Newfoundlands are simultaneously industrious and tender canines -- suitable for life working alongside fishermen and as companion pooches alike. These Canadian native dogs appear in a handful of colors, including white, gray, brown or black. Newfoundlands are sizable dogs. The males are a little larger than the females, with typical heights of around 28 inches. Typical height for females is 26 inches, taken from their shoulder regions. The boys generally weigh between 130 and 150 pounds, while the girls weigh from 100 to 120 pounds.

Breed Size and Maturity

Dogs of big breeds tend to mature at a slower pace than their tinier breed counterparts. This not only applies to physical size, but also to reproductive maturity. Dogs who are tiny to mid-sized typically continue growing -- in weight and height both -- until they reach approximately 12 months in age. Bigger canines sometimes can take a maximum of around two years to attain physical maturity. Never assume that a pomeranian and a Newfie, for example, are going to enter the adult stage at the same time. Their time frames are generally totally different.

Transferring Newfoundland Puppies

As impressively sized dogs, Newfies generally should make the switch over to adult dog food when they're around 18 months old. Doing this allows these massive cuties to mature and develop at reasonable and measured paces, which is often helpful for preventing them from experiencing the troubles of orthopedic difficulties later on, particularly those that involve the hip.
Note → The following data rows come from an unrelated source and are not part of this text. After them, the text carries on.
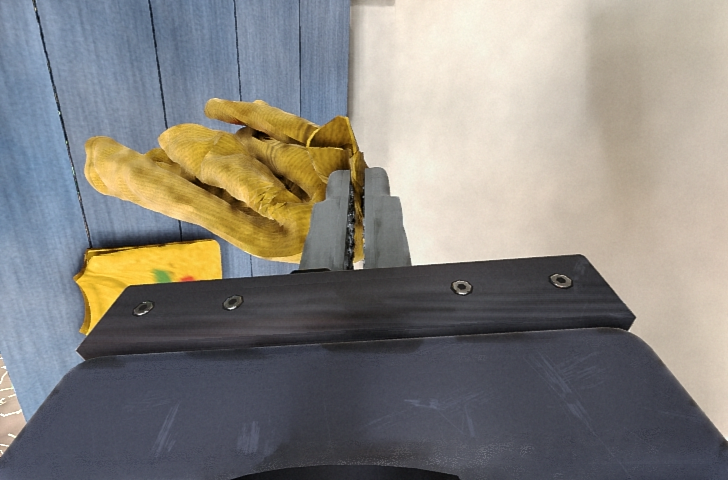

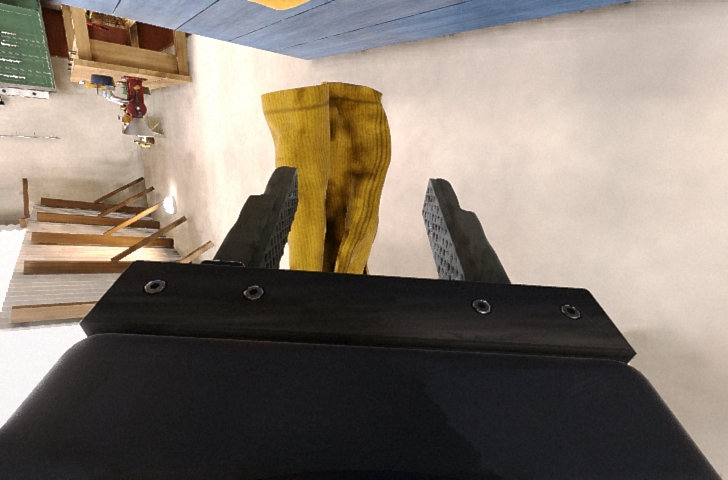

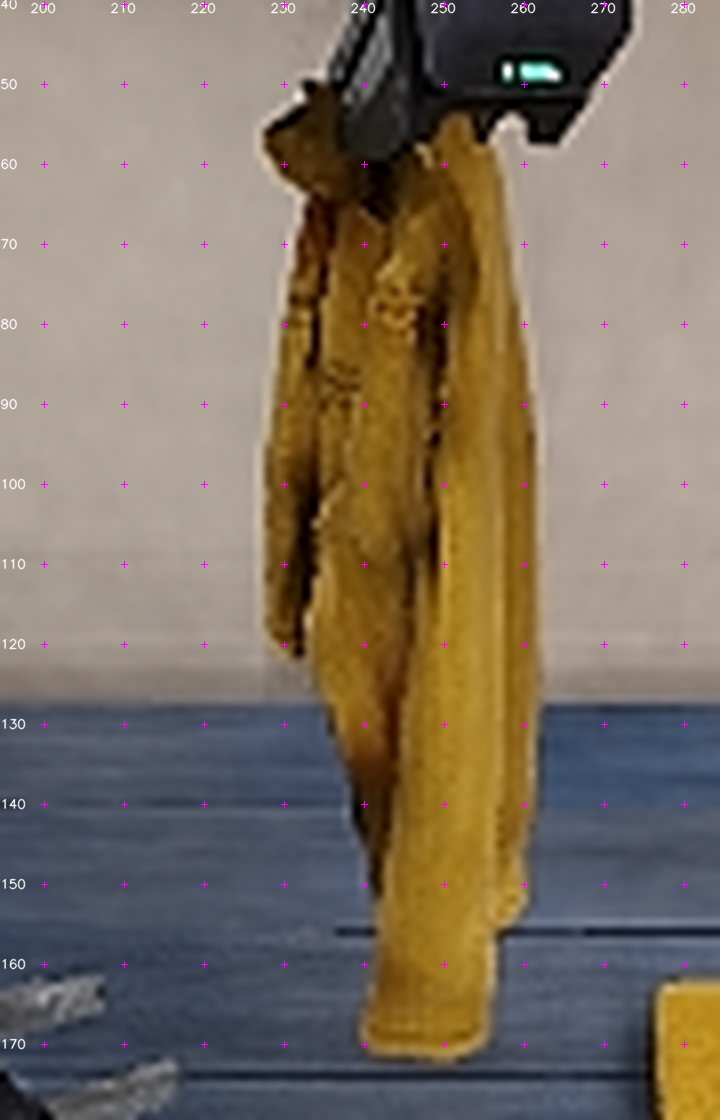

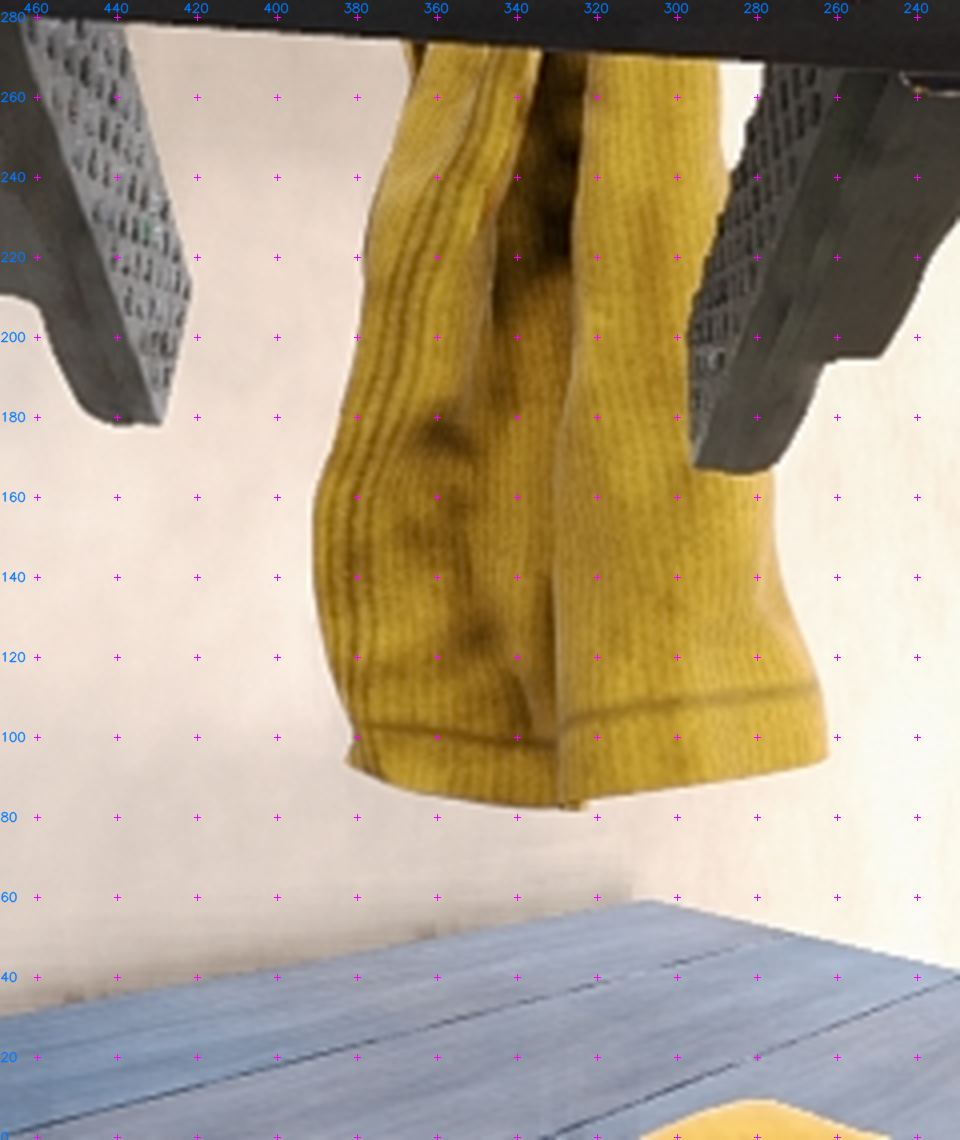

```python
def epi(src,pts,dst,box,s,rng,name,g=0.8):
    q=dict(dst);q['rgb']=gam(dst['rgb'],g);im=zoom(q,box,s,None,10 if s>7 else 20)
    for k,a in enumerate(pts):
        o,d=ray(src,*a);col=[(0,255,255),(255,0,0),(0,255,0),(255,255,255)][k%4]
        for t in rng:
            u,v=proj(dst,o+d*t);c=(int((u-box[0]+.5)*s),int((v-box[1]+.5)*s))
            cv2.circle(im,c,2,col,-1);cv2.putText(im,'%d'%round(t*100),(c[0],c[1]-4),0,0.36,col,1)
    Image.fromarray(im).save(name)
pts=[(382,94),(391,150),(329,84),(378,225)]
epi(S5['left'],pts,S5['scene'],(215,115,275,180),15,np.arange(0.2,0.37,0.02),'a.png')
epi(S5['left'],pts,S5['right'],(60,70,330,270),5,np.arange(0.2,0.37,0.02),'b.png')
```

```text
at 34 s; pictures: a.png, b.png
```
When feeding a young Newfie puppy, always seek out commercial puppy formulas that are geared toward dogs of big breeds. If you're not sure of what specific food to choose, ask your veterinarian.

Puppy and Adult Dog Food Difference

Never bypass feeding your furry youngster puppy food in favor of canine meals formulated for adults. Remember, puppies need lots and lots of energy from their foods, and as a result, lots of protein, which puppy food can provide. Newfoundland dogs have to have ample protein to develop into healthy adult dogs who are capable of doing everything from swimming to pulling sturdy logs around. Working is the name of the game for the Newfie breed.